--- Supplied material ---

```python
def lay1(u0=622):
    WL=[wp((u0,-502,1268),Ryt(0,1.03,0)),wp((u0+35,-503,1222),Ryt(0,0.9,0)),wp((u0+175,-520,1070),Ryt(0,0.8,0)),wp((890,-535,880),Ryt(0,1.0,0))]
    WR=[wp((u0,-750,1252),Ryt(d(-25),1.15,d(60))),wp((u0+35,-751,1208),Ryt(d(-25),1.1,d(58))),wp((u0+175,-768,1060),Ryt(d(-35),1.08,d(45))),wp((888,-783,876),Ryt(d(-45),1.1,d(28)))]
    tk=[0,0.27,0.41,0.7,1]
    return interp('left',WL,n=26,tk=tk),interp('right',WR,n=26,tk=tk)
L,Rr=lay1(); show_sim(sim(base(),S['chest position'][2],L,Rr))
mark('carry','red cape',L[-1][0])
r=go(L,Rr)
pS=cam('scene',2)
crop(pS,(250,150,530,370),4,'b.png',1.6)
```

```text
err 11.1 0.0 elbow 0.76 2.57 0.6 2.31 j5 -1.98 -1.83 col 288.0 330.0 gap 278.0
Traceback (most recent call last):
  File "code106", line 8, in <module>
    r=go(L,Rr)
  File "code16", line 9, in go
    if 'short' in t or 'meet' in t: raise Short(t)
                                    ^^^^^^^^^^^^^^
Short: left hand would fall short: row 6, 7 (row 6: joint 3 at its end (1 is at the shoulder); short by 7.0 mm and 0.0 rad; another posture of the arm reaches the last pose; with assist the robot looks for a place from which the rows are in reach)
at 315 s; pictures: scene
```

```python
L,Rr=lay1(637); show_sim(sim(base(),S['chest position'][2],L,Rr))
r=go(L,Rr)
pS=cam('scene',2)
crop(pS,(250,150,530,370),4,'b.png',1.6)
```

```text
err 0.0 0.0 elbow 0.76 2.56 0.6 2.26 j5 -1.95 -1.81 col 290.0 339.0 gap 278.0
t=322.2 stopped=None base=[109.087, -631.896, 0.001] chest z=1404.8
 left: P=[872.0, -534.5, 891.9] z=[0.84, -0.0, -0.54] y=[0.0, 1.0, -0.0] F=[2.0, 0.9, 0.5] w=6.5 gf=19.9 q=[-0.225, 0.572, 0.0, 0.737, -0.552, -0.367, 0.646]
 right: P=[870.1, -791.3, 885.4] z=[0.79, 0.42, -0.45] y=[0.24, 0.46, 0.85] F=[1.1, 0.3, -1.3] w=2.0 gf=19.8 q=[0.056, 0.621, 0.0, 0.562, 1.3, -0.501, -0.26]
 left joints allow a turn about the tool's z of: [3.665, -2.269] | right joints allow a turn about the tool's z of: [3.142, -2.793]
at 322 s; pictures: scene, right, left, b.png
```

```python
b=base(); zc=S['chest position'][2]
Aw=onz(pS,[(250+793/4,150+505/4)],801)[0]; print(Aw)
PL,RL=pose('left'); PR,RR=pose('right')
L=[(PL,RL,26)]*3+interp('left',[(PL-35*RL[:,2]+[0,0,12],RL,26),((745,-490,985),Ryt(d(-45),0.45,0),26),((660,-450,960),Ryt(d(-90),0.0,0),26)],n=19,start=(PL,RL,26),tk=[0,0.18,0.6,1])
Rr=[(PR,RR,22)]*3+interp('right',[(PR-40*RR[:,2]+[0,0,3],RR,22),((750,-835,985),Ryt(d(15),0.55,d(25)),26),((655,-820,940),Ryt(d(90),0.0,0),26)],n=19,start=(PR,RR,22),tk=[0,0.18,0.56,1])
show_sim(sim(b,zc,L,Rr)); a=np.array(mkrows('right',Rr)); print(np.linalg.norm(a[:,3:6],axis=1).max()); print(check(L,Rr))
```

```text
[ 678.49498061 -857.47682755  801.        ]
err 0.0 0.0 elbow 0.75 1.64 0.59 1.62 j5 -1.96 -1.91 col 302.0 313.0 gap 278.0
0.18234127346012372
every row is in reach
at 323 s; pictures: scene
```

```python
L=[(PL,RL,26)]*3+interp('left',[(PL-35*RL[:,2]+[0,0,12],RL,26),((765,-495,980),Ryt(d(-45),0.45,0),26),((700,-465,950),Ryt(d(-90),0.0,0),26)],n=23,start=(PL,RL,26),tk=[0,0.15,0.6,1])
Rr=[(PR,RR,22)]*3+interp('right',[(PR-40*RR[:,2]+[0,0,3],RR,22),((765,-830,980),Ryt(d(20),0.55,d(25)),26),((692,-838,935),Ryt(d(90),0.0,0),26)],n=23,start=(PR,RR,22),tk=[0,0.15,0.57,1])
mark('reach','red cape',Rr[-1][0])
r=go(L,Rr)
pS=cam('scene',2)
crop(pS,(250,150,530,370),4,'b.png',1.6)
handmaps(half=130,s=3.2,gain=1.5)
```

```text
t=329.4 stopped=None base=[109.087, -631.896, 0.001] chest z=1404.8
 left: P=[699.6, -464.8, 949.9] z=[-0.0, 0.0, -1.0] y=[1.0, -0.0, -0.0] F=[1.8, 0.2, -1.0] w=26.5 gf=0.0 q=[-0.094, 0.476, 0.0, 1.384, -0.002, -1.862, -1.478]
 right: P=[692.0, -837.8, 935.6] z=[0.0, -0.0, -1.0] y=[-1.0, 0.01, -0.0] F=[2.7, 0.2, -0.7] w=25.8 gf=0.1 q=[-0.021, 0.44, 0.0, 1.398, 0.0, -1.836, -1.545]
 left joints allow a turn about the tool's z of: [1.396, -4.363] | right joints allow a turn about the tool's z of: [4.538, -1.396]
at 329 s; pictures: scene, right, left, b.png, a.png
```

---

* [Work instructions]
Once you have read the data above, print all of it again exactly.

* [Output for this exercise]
```python
def lay1(u0=622):
    WL=[wp((u0,-502,1268),Ryt(0,1.03,0)),wp((u0+35,-503,1222),Ryt(0,0.9,0)),wp((u0+175,-520,1070),Ryt(0,0.8,0)),wp((890,-535,880),Ryt(0,1.0,0))]
    WR=[wp((u0,-750,1252),Ryt(d(-25),1.15,d(60))),wp((u0+35,-751,1208),Ryt(d(-25),1.1,d(58))),wp((u0+175,-768,1060),Ryt(d(-35),1.08,d(45))),wp((888,-783,876),Ryt(d(-45),1.1,d(28)))]
    tk=[0,0.27,0.41,0.7,1]
    return interp('left',WL,n=26,tk=tk),interp('right',WR,n=26,tk=tk)
L,Rr=lay1(); show_sim(sim(base(),S['chest position'][2],L,Rr))
mark('carry','red cape',L[-1][0])
r=go(L,Rr)
pS=cam('scene',2)
crop(pS,(250,150,530,370),4,'b.png',1.6)
```

```text
err 11.1 0.0 elbow 0.76 2.57 0.6 2.31 j5 -1.98 -1.83 col 288.0 330.0 gap 278.0
Traceback (most recent call last):
  File "code106", line 8, in <module>
    r=go(L,Rr)
  File "code16", line 9, in go
    if 'short' in t or 'meet' in t: raise Short(t)
                                    ^^^^^^^^^^^^^^
Short: left hand would fall short: row 6, 7 (row 6: joint 3 at its end (1 is at the shoulder); short by 7.0 mm and 0.0 rad; another posture of the arm reaches the last pose; with assist the robot looks for a place from which the rows are in reach)
at 315 s; pictures: scene
```

```python
L,Rr=lay1(637); show_sim(sim(base(),S['chest position'][2],L,Rr))
r=go(L,Rr)
pS=cam('scene',2)
crop(pS,(250,150,530,370),4,'b.png',1.6)
```

```text
err 0.0 0.0 elbow 0.76 2.56 0.6 2.26 j5 -1.95 -1.81 col 290.0 339.0 gap 278.0
t=322.2 stopped=None base=[109.087, -631.896, 0.001] chest z=1404.8
 left: P=[872.0, -534.5, 891.9] z=[0.84, -0.0, -0.54] y=[0.0, 1.0, -0.0] F=[2.0, 0.9, 0.5] w=6.5 gf=19.9 q=[-0.225, 0.572, 0.0, 0.737, -0.552, -0.367, 0.646]
 right: P=[870.1, -791.3, 885.4] z=[0.79, 0.42, -0.45] y=[0.24, 0.46, 0.85] F=[1.1, 0.3, -1.3] w=2.0 gf=19.8 q=[0.056, 0.621, 0.0, 0.562, 1.3, -0.501, -0.26]
 left joints allow a turn about the tool's z of: [3.665, -2.269] | right joints allow a turn about the tool's z of: [3.142, -2.793]
at 322 s; pictures: scene, right, left, b.png
```

```python
b=base(); zc=S['chest position'][2]
Aw=onz(pS,[(250+793/4,150+505/4)],801)[0]; print(Aw)
PL,RL=pose('left'); PR,RR=pose('right')
L=[(PL,RL,26)]*3+interp('left',[(PL-35*RL[:,2]+[0,0,12],RL,26),((745,-490,985),Ryt(d(-45),0.45,0),26),((660,-450,960),Ryt(d(-90),0.0,0),26)],n=19,start=(PL,RL,26),tk=[0,0.18,0.6,1])
Rr=[(PR,RR,22)]*3+interp('right',[(PR-40*RR[:,2]+[0,0,3],RR,22),((750,-835,985),Ryt(d(15),0.55,d(25)),26),((655,-820,940),Ryt(d(90),0.0,0),26)],n=19,start=(PR,RR,22),tk=[0,0.18,0.56,1])
show_sim(sim(b,zc,L,Rr)); a=np.array(mkrows('right',Rr)); print(np.linalg.norm(a[:,3:6],axis=1).max()); print(check(L,Rr))
```

```text
[ 678.49498061 -857.47682755  801.        ]
err 0.0 0.0 elbow 0.75 1.64 0.59 1.62 j5 -1.96 -1.91 col 302.0 313.0 gap 278.0
0.18234127346012372
every row is in reach
at 323 s; pictures: scene
```

```python
L=[(PL,RL,26)]*3+interp('left',[(PL-35*RL[:,2]+[0,0,12],RL,26),((765,-495,980),Ryt(d(-45),0.45,0),26),((700,-465,950),Ryt(d(-90),0.0,0),26)],n=23,start=(PL,RL,26),tk=[0,0.15,0.6,1])
Rr=[(PR,RR,22)]*3+interp('right',[(PR-40*RR[:,2]+[0,0,3],RR,22),((765,-830,980),Ryt(d(20),0.55,d(25)),26),((692,-838,935),Ryt(d(90),0.0,0),26)],n=23,start=(PR,RR,22),tk=[0,0.15,0.57,1])
mark('reach','red cape',Rr[-1][0])
r=go(L,Rr)
pS=cam('scene',2)
crop(pS,(250,150,530,370),4,'b.png',1.6)
handmaps(half=130,s=3.2,gain=1.5)
```

```text
t=329.4 stopped=None base=[109.087, -631.896, 0.001] chest z=1404.8
 left: P=[699.6, -464.8, 949.9] z=[-0.0, 0.0, -1.0] y=[1.0, -0.0, -0.0] F=[1.8, 0.2, -1.0] w=26.5 gf=0.0 q=[-0.094, 0.476, 0.0, 1.384, -0.002, -1.862, -1.478]
 right: P=[692.0, -837.8, 935.6] z=[0.0, -0.0, -1.0] y=[-1.0, 0.01, -0.0] F=[2.7, 0.2, -0.7] w=25.8 gf=0.1 q=[-0.021, 0.44, 0.0, 1.398, 0.0, -1.836, -1.545]
 left joints allow a turn about the tool's z of: [1.396, -4.363] | right joints allow a turn about the tool's z of: [4.538, -1.396]
at 329 s; pictures: scene, right, left, b.png, a.png
```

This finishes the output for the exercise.